2023 NBA Playoffs - New York Knicks v Cleveland Cavaliers Photo by David Liam Kyle/NBAE via Getty Images

The Cleveland Cavaliers made a small signing in the middle of last season to try and bolster their playoff prospects with the addition of veteran sharpshooter Danny Green. But Green ended up not seeing the court too much for myriad reasons, including getting sick. In an interview on The Hoop Chat with Emily Austin, Green talked about his time in Cleveland last season, returning to the organization that drafted him, and his future.

“It was a great full circle moment, it meant a lot,” Green said when asked how it felt to come back and play for the team that drafted him. But seems like his role was not as initially described by the Cavaliers before they signed him.

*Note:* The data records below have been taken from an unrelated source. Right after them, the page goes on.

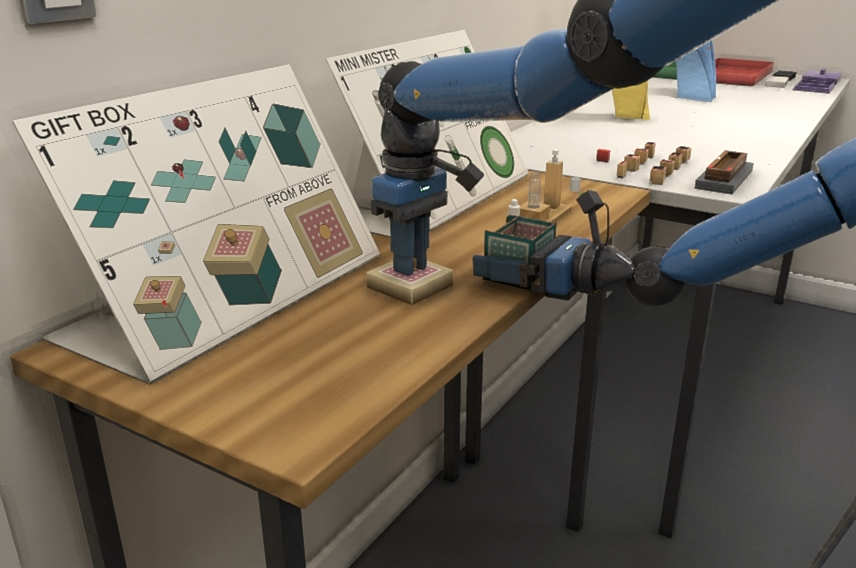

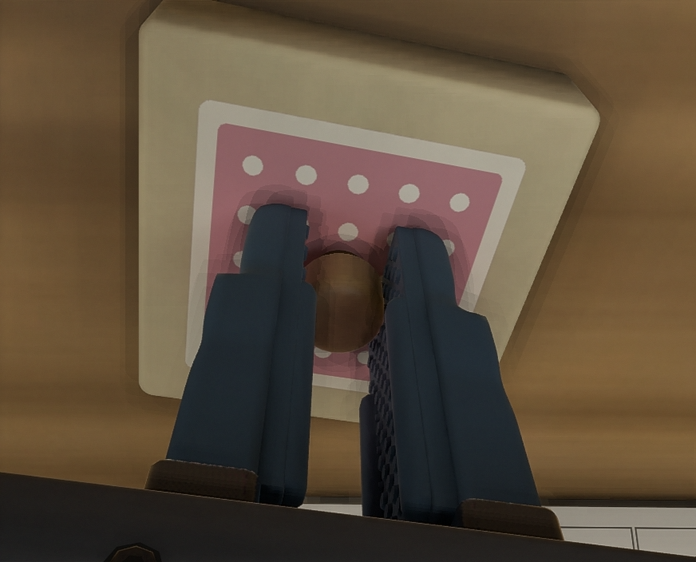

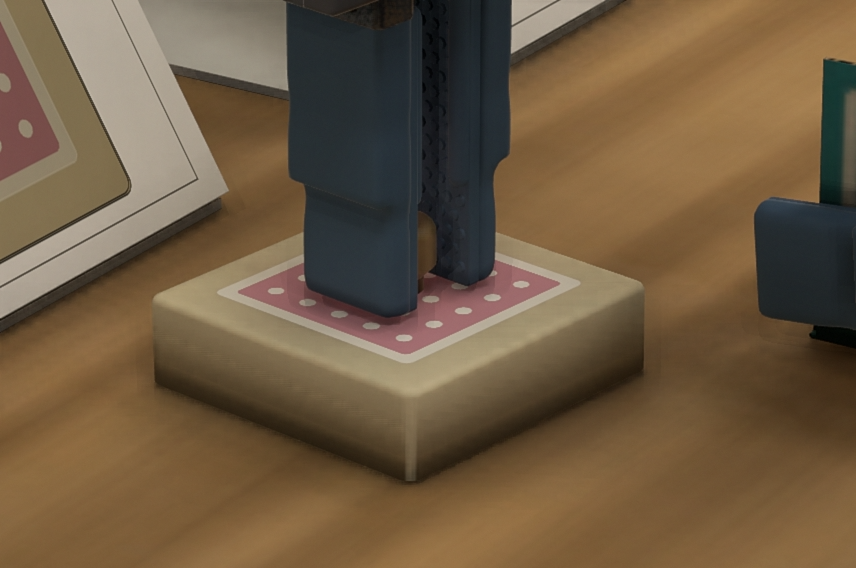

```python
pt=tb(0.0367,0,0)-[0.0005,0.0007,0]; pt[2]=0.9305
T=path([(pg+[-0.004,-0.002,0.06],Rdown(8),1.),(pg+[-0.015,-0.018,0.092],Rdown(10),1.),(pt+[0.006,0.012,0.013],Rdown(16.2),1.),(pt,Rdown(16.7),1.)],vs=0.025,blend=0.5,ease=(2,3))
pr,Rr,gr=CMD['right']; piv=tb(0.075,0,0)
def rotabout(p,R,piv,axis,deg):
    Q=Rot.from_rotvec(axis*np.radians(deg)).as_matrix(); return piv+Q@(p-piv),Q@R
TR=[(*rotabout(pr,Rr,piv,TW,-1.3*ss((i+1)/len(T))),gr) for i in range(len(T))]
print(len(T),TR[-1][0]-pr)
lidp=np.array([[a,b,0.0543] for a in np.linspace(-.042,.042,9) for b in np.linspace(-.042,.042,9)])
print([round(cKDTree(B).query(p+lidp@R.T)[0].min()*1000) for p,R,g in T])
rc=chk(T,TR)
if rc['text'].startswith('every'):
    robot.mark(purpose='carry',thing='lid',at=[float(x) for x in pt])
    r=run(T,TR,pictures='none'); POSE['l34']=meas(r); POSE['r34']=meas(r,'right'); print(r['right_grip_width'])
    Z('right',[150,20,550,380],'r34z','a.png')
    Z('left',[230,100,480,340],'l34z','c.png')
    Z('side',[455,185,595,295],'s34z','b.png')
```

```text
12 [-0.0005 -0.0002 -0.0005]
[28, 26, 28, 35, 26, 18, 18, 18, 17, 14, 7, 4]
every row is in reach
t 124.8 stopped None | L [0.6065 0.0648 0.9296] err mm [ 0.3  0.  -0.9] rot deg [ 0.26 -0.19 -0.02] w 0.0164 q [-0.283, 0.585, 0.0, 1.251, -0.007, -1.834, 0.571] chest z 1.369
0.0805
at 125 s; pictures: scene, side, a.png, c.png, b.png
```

“It was just tough being in that position, that situation. There was a lot of weird air of not knowing what was going on, what was happening, what my role was going to be, or what it was. There was talks differently before I got there than when I got there. Ultimately in the time I thought I was going to get my opportunity to actually play throughout the regular season, I caught COVID.”

So was COVID the reason he did not get much playing time with the Cavaliers?

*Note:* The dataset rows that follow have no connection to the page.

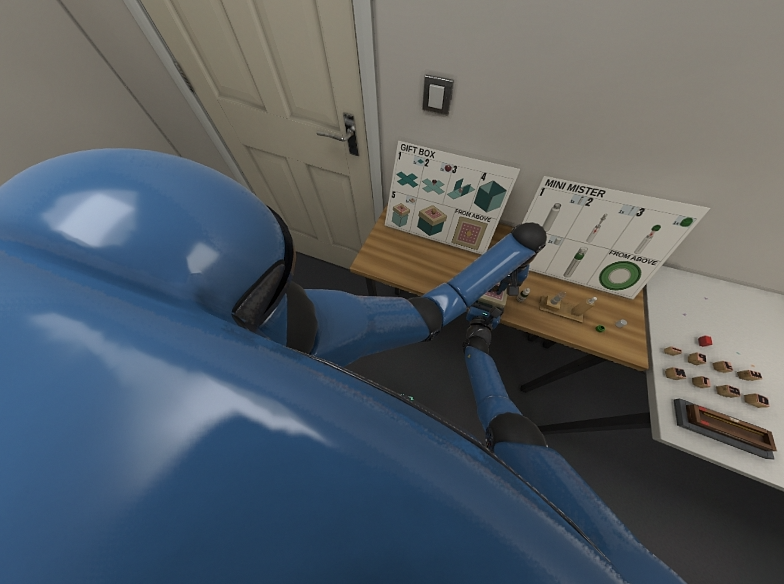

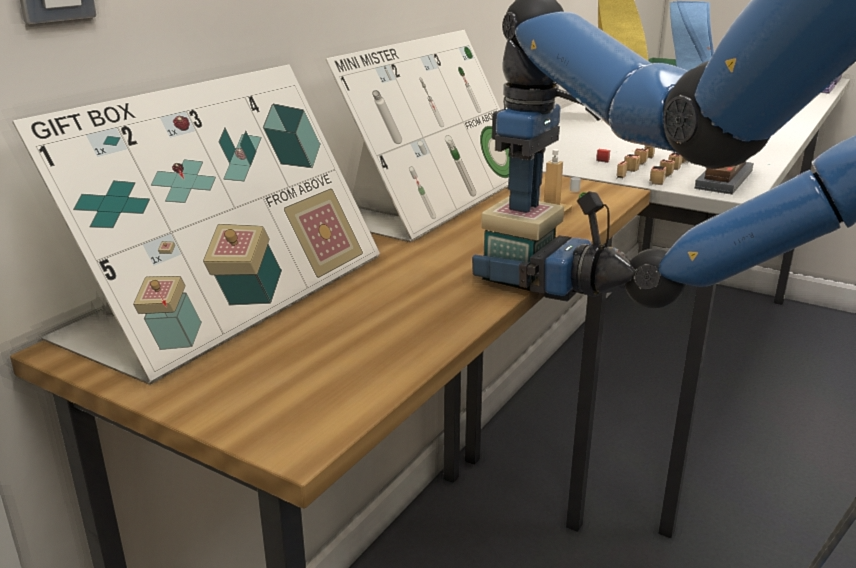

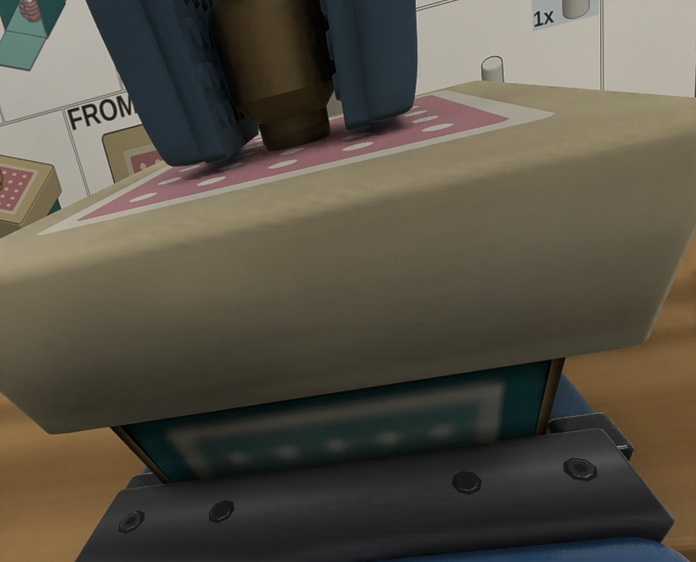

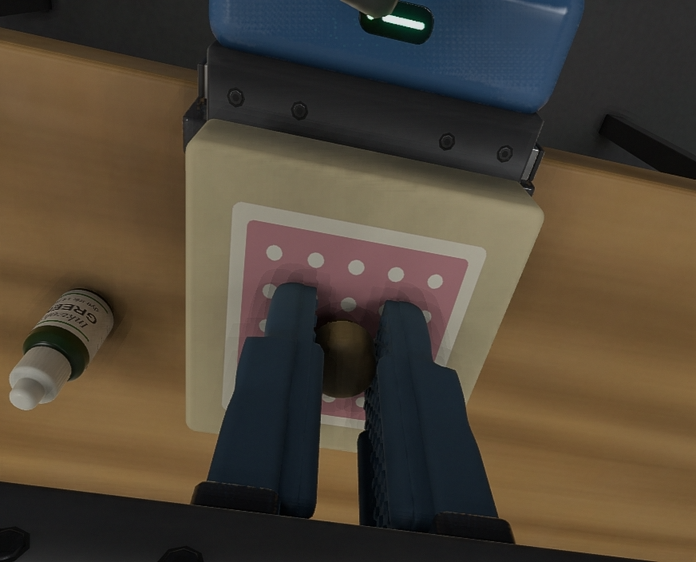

“Not really,” said the 36-year-old Green. Decisions that were not made by me is why I was not able to play or show that I was healthy.”

“I played at the end of the season, and the playoffs came, and he (Cavs head coach J.B. Bickerstaff) wanted to stick with his guys,” Green continued. “So he stuck with his guys, but that left me in this weird space of people not knowing if I was healthy or not.”

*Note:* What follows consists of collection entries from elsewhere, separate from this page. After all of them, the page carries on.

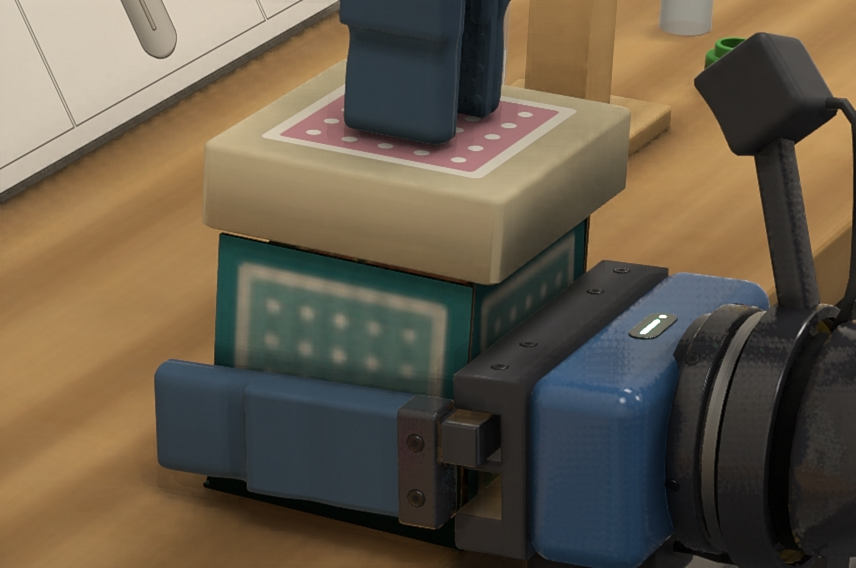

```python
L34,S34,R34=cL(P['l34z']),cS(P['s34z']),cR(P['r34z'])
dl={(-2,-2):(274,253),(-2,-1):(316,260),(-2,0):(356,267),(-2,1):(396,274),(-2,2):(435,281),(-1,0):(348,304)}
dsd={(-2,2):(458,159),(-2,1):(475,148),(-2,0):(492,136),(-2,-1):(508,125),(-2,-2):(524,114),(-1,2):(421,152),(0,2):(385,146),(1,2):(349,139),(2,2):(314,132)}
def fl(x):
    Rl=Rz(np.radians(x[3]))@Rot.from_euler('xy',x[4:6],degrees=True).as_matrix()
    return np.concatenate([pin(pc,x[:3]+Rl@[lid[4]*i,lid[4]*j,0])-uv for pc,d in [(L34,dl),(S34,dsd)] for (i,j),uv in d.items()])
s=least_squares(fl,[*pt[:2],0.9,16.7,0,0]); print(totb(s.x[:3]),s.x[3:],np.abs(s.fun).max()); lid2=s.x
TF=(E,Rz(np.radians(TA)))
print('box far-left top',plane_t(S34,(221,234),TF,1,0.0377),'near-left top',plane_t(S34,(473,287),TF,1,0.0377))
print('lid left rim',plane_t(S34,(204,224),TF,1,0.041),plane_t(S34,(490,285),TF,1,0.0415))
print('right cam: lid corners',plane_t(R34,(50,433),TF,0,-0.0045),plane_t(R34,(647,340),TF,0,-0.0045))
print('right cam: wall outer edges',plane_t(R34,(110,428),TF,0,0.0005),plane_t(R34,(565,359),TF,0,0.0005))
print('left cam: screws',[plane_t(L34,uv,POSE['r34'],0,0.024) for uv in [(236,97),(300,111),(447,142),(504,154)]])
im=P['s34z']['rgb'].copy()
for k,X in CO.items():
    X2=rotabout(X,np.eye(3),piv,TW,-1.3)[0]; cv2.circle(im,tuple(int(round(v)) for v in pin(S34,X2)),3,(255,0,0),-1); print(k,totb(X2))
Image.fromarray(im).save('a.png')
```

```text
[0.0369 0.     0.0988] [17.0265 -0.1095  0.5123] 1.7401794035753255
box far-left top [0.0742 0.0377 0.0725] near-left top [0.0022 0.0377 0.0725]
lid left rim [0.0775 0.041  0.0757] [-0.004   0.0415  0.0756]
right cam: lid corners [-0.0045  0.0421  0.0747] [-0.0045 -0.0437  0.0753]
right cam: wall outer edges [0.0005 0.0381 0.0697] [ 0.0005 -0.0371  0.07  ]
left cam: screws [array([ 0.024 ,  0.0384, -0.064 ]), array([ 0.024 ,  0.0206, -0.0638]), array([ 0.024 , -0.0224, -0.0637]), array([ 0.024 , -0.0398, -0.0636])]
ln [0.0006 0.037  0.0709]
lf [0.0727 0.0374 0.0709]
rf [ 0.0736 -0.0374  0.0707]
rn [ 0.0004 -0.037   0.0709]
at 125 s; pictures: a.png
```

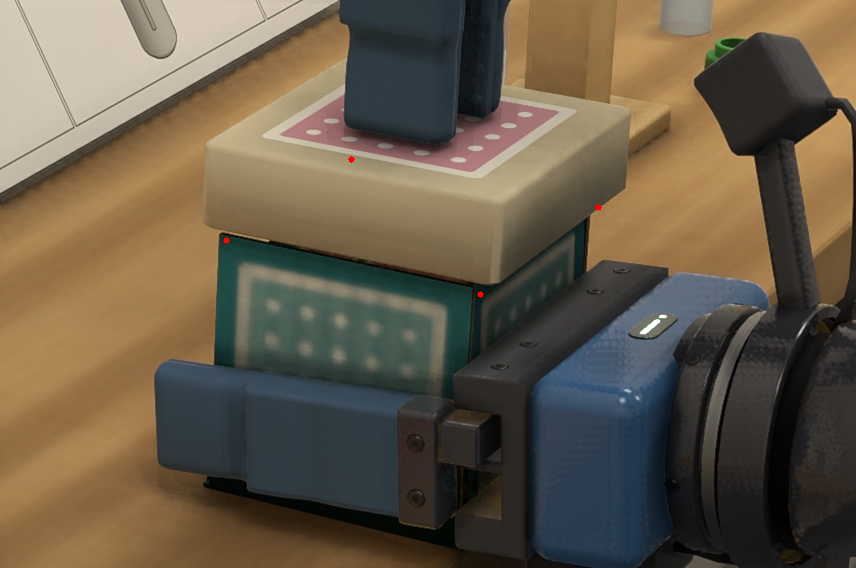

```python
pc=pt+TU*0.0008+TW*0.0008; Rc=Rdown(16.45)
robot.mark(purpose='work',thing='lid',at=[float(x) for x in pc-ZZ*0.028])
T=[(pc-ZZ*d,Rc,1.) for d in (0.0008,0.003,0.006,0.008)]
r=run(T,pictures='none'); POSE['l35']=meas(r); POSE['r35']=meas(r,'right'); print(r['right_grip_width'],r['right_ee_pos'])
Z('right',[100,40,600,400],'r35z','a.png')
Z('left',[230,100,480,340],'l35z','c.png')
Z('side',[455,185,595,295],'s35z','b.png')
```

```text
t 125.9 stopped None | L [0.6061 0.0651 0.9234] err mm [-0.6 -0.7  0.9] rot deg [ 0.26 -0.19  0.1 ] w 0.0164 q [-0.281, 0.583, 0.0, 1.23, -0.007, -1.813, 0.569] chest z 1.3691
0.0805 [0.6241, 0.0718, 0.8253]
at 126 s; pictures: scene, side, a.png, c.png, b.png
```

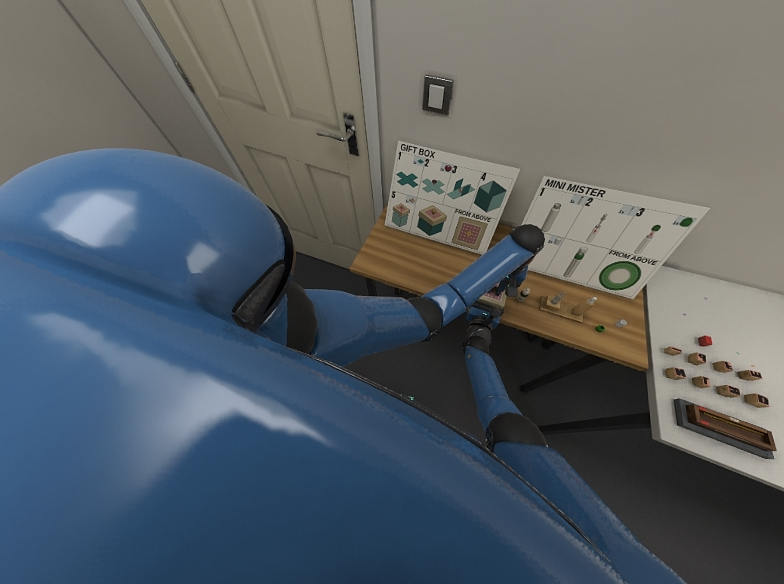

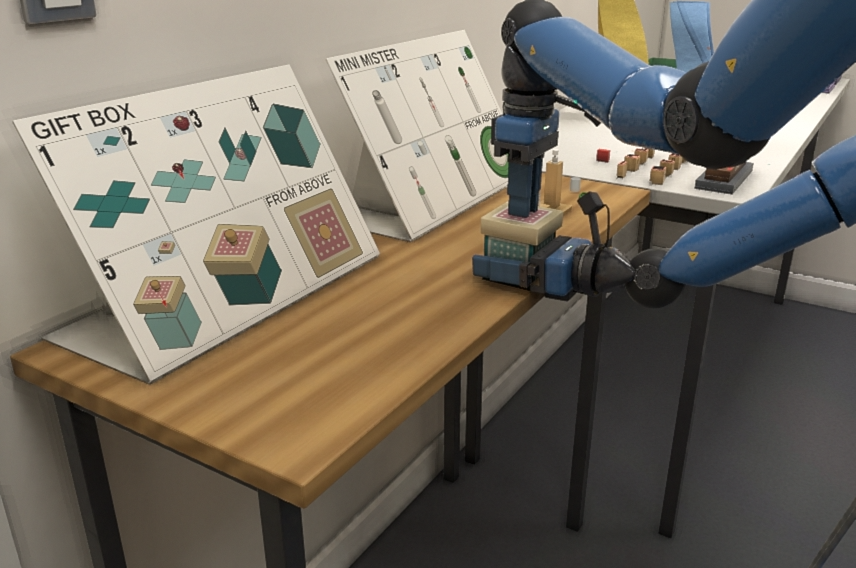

Green appeared in eight games for the Cavaliers hitting 44.8% (13/29) of his threes on a total of 95 minutes. A three-time champion and respected locker-room presence, Green was largely unable to find his footing with Cleveland the second time around. In the playoffs against the New York Knicks, Green hit one three in 40 minutes of action across the series. But it appears that the Cavs kept Green as more of a “break glass in case of emergency” type of player, sending him in when things got dire. Perhaps not the role that he was pitched before signing with Cleveland.

As of the time of this writing, Green is still a free agent and is waiting on the right situation before signing.

“When you’re the old guy coming off injury, the phone doesn’t ring as much,” he told Austin. “So I have to get back and prove that I’m healthy. Just waiting to see where the trades land.”

“Maybe some people think I’m done playing. I’m not done.”